The treatment focuses on:
- Cutaneous lesions: Use of iodized povidone, topical antibiotics or promotions with zinc sulfate to accelerate the drying of vesicles and avoid secondary infections. Topical acyclovir has not demonstrated effectiveness in these lesions.
- Pain: Analgesics of different steps, getting to use opioids in severe cases, in addition to drugs that block pain transmission, such as antiepileptics.
- Antivirals: Aciclovir, Famciclovir, Valaciclovir and Brivudina. These medications are especially effective if they are administered early, since they accelerate healing and reduce the risk of postherpetic neuralgia. As a general rule, all Herpes Zóster has an indication of oral treatment.
Do immunosuppressed patients have a higher risk of complications?
Yes, immunosuppressed people have a higher risk of complications associated with Herpes Zóster.
Although in most cases Herpes Zóster is a self -limited process that is resolved in one or two weeks, in patients with a weakened immune system, the virus can spread beyond the skin and the affected nerve.
Possible complications in immunosuppressed:
- Ocular affectation.
- Meningitis or encephalitis (affectation of the central nervous system).
- Myocarditis (inflammation of the heart).
- These complications can be serious and even put the patient’s life at risk.
- Serious skin forms with ulcers and necrosis.
Why is early diagnosis and treatment important?
The diagnosis and early treatment of Herpes Zóster are fundamental to prevent complications and reduce the risk of postherpetic neuralgia.
Benefits of early treatment:
- Accelerate healing.
- Reduce the intensity and duration of pain.
- Avoid complications in high -risk patients, such as older people, immunosuppressed or with comorbidities.
If you present symptoms such as localized pain and skin rashes, consult a doctor as soon as possible to receive proper treatment.

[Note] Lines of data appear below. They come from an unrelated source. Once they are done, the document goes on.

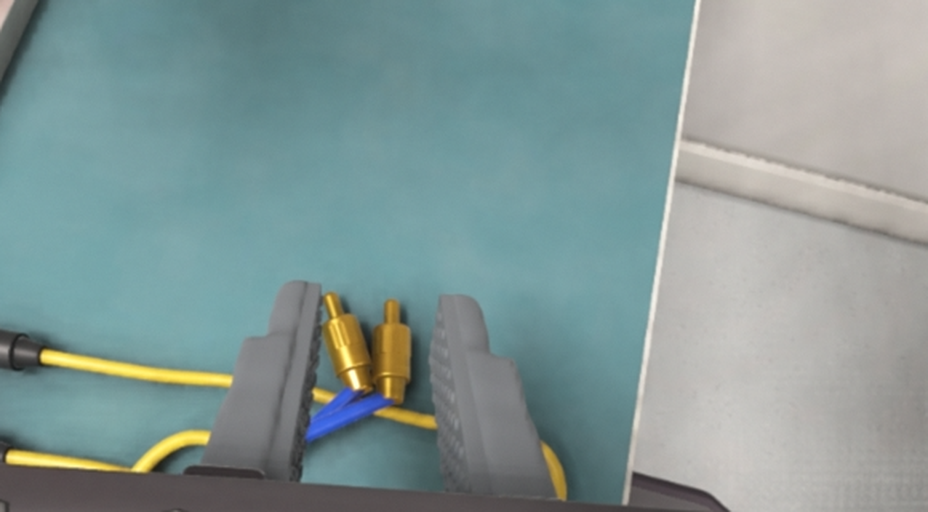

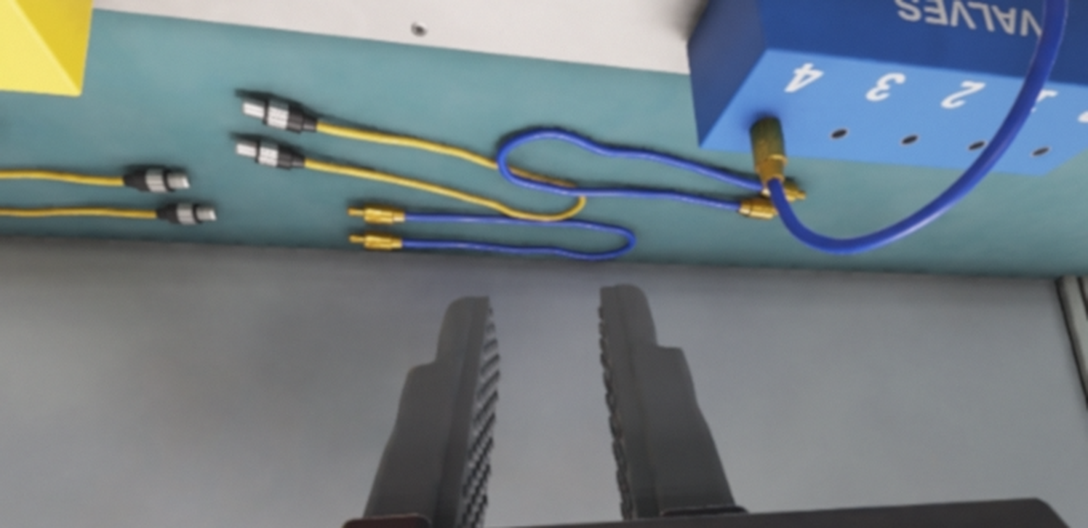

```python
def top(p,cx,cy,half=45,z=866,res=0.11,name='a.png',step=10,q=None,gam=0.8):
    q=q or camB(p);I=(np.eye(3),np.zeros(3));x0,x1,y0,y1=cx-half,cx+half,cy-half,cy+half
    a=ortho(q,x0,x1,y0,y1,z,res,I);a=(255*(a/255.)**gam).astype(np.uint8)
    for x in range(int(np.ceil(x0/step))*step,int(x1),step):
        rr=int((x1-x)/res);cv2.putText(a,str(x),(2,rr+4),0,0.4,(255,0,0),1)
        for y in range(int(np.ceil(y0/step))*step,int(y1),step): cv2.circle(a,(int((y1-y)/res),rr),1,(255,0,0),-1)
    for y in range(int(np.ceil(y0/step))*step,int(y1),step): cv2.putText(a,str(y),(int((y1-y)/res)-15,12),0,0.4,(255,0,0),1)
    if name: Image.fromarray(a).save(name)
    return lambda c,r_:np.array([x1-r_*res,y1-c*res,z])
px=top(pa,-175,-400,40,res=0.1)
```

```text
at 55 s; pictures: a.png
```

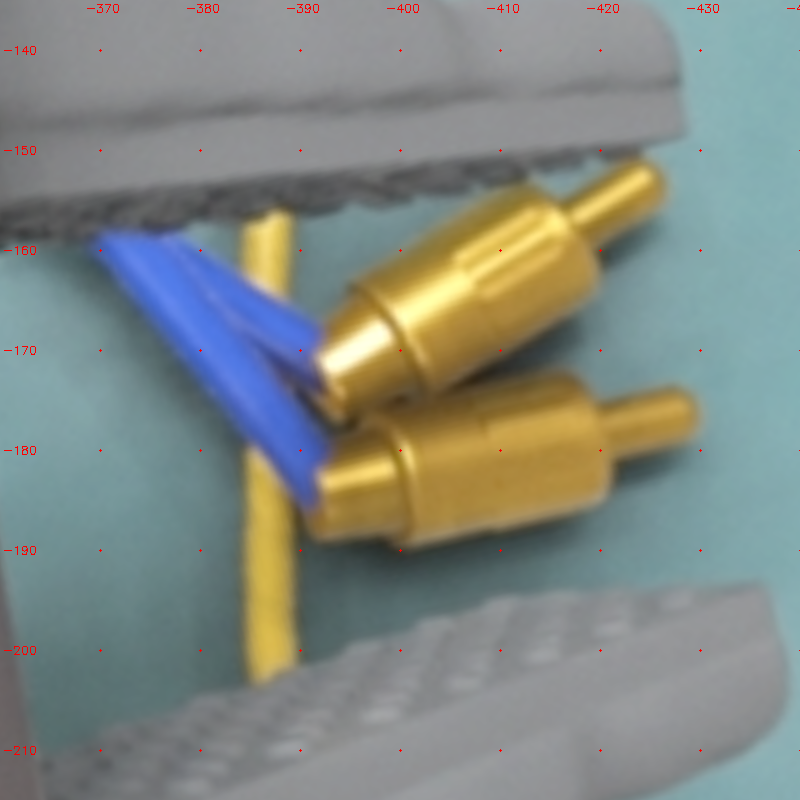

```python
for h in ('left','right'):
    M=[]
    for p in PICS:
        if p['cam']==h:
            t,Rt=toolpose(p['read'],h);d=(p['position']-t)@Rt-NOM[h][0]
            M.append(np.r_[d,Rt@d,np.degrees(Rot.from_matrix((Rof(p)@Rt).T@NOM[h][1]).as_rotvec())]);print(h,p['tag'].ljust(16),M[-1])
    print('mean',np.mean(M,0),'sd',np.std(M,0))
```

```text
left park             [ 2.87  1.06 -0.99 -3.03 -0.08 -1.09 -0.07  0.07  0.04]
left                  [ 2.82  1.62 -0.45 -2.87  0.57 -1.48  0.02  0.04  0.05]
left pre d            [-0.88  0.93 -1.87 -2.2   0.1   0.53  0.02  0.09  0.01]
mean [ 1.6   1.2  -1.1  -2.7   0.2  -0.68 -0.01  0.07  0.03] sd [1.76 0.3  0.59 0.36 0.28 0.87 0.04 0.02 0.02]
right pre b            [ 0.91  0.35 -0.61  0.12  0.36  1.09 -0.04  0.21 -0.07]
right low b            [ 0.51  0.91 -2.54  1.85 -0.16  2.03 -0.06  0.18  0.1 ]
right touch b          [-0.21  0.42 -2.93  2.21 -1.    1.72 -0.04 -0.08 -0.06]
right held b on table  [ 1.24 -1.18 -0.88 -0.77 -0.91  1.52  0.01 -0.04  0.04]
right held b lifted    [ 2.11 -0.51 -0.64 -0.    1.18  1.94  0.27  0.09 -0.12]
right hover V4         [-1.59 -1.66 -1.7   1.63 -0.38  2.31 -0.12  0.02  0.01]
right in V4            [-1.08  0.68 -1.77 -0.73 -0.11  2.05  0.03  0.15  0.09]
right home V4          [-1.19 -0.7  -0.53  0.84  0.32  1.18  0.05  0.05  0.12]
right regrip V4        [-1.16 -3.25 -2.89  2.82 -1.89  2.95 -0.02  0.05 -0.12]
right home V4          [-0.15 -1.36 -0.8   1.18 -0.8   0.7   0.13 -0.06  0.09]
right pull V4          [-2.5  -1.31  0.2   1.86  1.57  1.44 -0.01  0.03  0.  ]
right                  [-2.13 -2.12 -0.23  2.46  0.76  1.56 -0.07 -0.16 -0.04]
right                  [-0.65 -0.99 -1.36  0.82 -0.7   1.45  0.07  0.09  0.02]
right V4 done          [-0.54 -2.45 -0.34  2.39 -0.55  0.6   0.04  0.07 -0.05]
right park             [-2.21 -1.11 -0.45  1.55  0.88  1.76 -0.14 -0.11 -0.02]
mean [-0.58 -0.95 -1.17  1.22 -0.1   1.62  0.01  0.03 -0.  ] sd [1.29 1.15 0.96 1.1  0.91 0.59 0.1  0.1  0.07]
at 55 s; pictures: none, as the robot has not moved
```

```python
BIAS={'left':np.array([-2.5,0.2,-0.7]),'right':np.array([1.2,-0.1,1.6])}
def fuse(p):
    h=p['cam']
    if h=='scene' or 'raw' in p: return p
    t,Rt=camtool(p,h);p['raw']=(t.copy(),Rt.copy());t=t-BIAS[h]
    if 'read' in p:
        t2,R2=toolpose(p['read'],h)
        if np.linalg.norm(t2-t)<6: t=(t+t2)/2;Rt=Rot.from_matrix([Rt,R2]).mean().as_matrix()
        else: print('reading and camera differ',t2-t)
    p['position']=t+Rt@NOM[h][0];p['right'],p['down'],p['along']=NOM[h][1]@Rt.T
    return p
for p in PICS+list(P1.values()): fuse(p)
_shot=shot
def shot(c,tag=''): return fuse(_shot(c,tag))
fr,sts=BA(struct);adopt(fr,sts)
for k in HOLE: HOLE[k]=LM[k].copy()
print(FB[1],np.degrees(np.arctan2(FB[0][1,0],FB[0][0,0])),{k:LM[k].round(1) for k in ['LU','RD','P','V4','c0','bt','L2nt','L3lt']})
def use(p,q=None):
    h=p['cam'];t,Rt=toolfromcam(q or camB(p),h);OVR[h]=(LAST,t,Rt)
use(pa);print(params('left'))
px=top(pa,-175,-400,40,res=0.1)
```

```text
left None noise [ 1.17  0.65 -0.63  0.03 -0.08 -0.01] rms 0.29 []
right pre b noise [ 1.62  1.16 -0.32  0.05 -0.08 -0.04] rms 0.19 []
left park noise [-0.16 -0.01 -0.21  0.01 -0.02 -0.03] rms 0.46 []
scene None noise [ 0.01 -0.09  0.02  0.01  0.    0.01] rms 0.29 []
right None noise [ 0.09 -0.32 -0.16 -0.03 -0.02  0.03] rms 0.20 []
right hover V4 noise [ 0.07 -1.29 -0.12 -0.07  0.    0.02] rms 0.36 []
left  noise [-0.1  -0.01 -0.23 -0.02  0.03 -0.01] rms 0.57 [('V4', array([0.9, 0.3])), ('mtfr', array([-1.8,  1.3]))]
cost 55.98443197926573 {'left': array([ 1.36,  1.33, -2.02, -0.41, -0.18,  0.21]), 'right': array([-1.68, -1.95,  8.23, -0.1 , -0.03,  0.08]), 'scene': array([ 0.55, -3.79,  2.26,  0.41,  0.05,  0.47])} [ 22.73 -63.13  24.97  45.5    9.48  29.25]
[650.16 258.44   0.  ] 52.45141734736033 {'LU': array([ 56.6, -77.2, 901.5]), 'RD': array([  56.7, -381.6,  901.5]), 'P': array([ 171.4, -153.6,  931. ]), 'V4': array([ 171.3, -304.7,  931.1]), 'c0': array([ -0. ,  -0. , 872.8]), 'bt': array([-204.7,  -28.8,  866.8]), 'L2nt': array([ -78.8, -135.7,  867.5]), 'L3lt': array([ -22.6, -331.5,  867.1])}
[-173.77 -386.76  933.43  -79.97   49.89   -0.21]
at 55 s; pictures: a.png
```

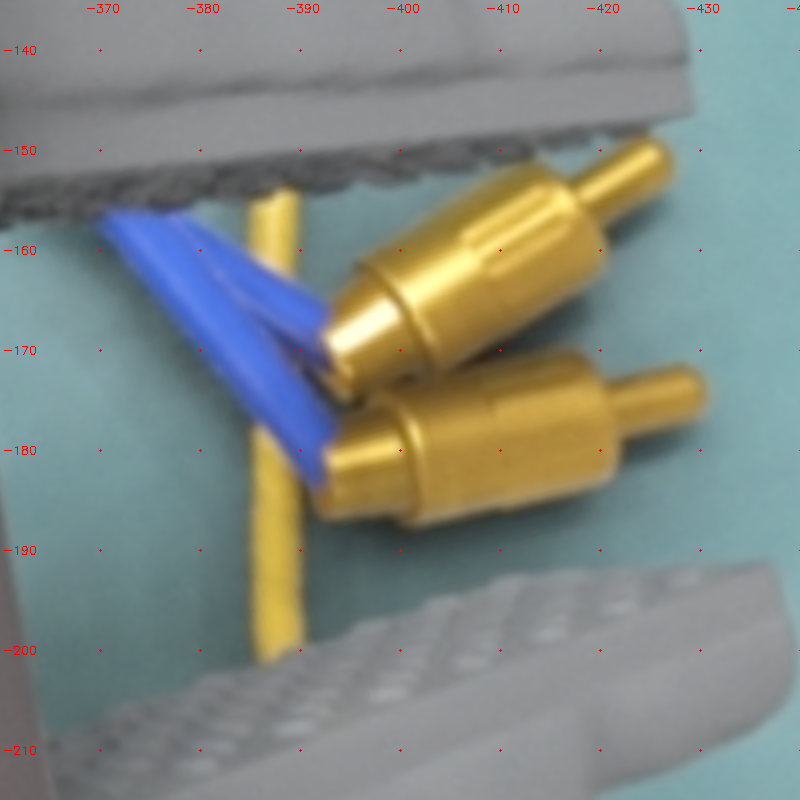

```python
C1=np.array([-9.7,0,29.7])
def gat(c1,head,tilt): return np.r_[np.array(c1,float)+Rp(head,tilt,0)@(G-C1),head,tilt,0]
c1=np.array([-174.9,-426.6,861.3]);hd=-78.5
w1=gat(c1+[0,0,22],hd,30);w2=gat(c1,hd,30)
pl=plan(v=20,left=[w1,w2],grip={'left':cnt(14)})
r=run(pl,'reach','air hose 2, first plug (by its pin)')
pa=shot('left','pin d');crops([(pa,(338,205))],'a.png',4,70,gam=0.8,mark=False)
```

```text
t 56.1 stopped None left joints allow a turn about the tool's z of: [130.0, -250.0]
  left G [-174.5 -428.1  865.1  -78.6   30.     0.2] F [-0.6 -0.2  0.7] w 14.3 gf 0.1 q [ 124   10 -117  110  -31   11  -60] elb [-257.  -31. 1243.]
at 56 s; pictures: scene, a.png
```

Herpes Zóster is a disease that can affect anyone who has had chickenpox, but their incidence increases with age and in immunosuppressed people. Clinical diagnosis and early treatment are key to reducing the risk of complications and improving the patient’s quality of life.
If you have herpes zoster symptoms or belong to a risk group, in Viamed we can help you with adequate diagnosis and treatment. Consult our specialists.
Frequently asked questions about herpes zoster
Is Herpes Zóster contagious?
It is not transmitted as such. However, vesicle fluid can spread chickenpox To people who have not passed it or are vaccinated. Keep the lesions covered until they dry.
How long does Herpes Zóster last?
Usually between 2 and 4 weeks. Pain can persist more time in some patients, especially if postherpetic neuralgia appears.
When should I go to the doctor?
Faced with pain located with tingling or burning and eruption in a side of the body, face or neck. Antiviral treatment is more effective if it starts early.
What is postherpetic neuralgia?
It is a persistent pain that can last more than a month after the healing of the skin. It is more frequent from the age of 60 and may require analgesics, tricyclic antidepressants or antiepileptic drugs.
How is Herpes Zóster in an acute phase?
With oral antivirals (eg, acyclovir, valacyclovir, family or brivudine) initiated soon, staggered analgesia and care of injuries to avoid secondary infections.
Can Herpes Zóster be prevented?
There are vaccines that reduce the risk of zoster herpes and complications such as postherpetic neuralgia, especially recommended in older people.